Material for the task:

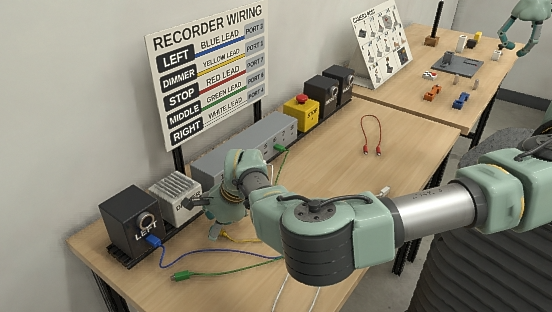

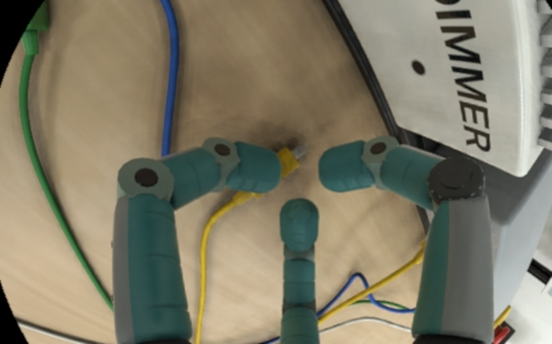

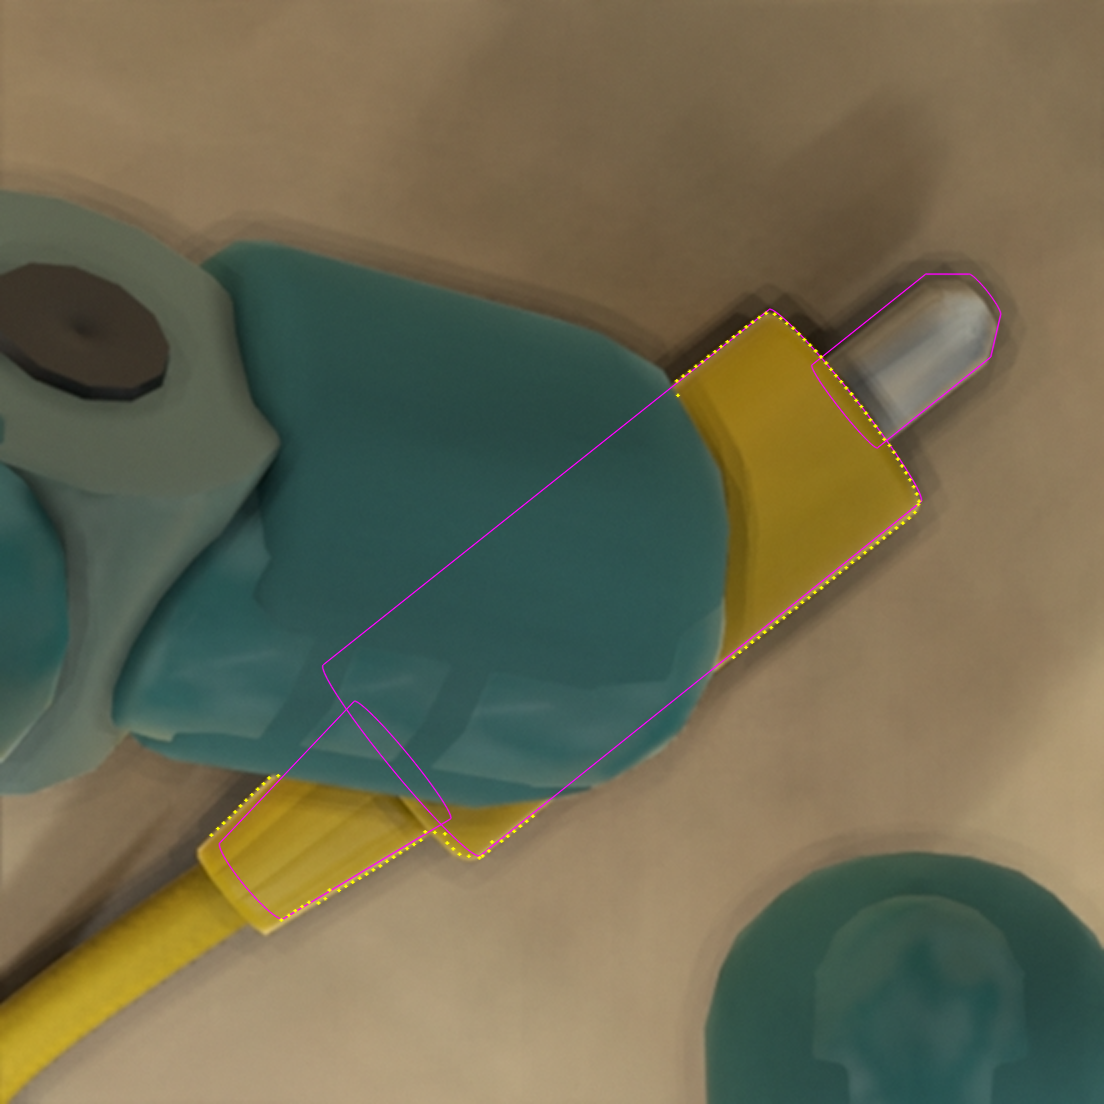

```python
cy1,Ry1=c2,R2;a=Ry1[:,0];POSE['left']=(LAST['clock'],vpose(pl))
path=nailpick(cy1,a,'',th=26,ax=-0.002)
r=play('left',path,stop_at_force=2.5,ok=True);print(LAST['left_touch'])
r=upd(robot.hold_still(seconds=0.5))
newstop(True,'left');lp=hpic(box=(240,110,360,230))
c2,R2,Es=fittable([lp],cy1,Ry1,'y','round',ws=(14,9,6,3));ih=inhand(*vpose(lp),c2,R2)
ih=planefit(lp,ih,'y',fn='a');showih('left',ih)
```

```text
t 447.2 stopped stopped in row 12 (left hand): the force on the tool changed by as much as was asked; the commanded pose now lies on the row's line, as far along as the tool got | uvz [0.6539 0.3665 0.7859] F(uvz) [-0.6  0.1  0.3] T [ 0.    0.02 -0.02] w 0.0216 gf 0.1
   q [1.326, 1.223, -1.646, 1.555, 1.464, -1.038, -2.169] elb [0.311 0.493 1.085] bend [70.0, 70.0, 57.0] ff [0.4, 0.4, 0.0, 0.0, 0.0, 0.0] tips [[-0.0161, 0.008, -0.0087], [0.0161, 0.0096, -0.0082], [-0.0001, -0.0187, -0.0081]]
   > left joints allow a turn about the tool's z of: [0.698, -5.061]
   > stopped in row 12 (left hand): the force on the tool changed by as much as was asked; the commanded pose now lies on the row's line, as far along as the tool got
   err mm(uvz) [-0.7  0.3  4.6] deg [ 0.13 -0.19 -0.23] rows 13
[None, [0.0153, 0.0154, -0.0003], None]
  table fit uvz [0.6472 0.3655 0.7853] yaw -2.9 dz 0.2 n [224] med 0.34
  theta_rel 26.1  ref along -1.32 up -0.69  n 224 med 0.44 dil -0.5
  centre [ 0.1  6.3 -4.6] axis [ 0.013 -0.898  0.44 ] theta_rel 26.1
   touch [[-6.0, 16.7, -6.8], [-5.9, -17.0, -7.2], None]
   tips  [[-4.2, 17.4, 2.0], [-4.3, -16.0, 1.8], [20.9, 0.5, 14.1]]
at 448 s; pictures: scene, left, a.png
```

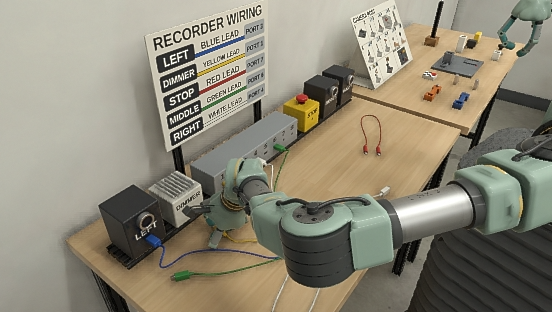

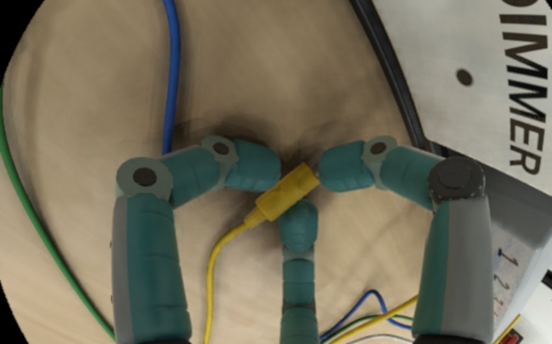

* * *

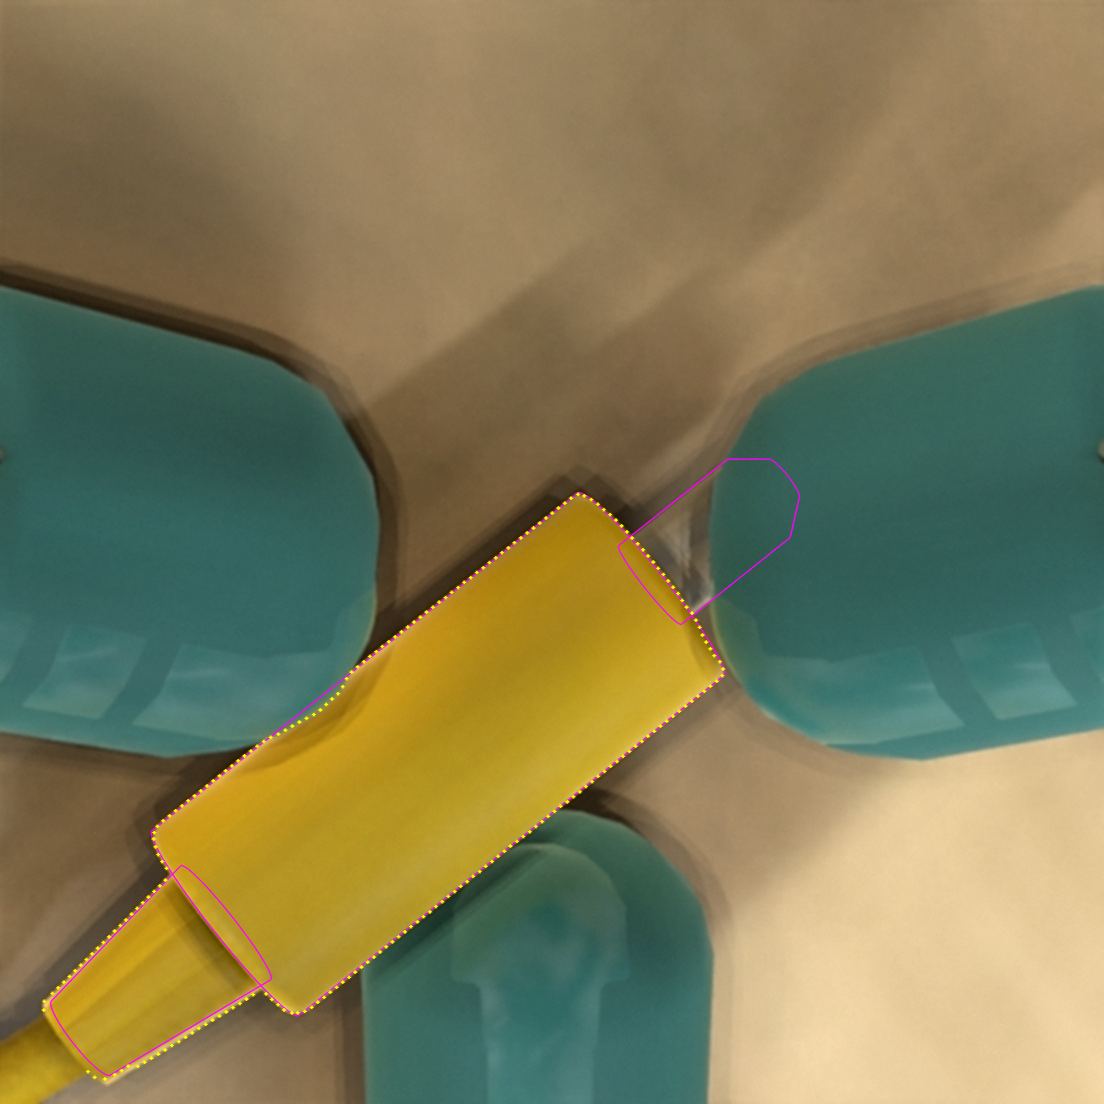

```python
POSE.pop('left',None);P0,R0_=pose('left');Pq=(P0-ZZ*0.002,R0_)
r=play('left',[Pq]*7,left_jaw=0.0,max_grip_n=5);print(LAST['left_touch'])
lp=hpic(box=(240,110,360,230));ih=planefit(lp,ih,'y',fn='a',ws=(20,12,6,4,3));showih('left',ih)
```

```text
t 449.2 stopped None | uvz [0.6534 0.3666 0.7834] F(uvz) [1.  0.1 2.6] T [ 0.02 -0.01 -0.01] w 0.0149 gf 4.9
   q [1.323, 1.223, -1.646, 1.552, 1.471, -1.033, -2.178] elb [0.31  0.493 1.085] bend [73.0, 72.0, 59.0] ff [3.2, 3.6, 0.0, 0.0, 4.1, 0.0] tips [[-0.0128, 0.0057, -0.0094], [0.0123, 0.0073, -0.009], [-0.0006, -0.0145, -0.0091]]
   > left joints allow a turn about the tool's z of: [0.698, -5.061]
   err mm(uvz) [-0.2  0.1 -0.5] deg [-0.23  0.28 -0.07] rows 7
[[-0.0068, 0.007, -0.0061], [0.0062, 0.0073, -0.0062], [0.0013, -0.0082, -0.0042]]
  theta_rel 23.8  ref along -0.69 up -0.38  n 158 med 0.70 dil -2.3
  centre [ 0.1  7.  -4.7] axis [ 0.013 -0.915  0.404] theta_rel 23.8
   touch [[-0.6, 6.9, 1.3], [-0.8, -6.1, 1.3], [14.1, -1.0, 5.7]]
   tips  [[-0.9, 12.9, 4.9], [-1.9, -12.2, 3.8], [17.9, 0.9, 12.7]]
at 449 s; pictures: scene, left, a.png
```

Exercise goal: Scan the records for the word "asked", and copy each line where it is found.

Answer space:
t 447.2 stopped stopped in row 12 (left hand): the force on the tool changed by as much as was asked; the commanded pose now lies on the row's line, as far along as the tool got | uvz [0.6539 0.3665 0.7859] F(uvz) [-0.6  0.1  0.3] T [ 0.    0.02 -0.02] w 0.0216 gf 0.1
   > stopped in row 12 (left hand): the force on the tool changed by as much as was asked; the commanded pose now lies on the row's line, as far along as the tool got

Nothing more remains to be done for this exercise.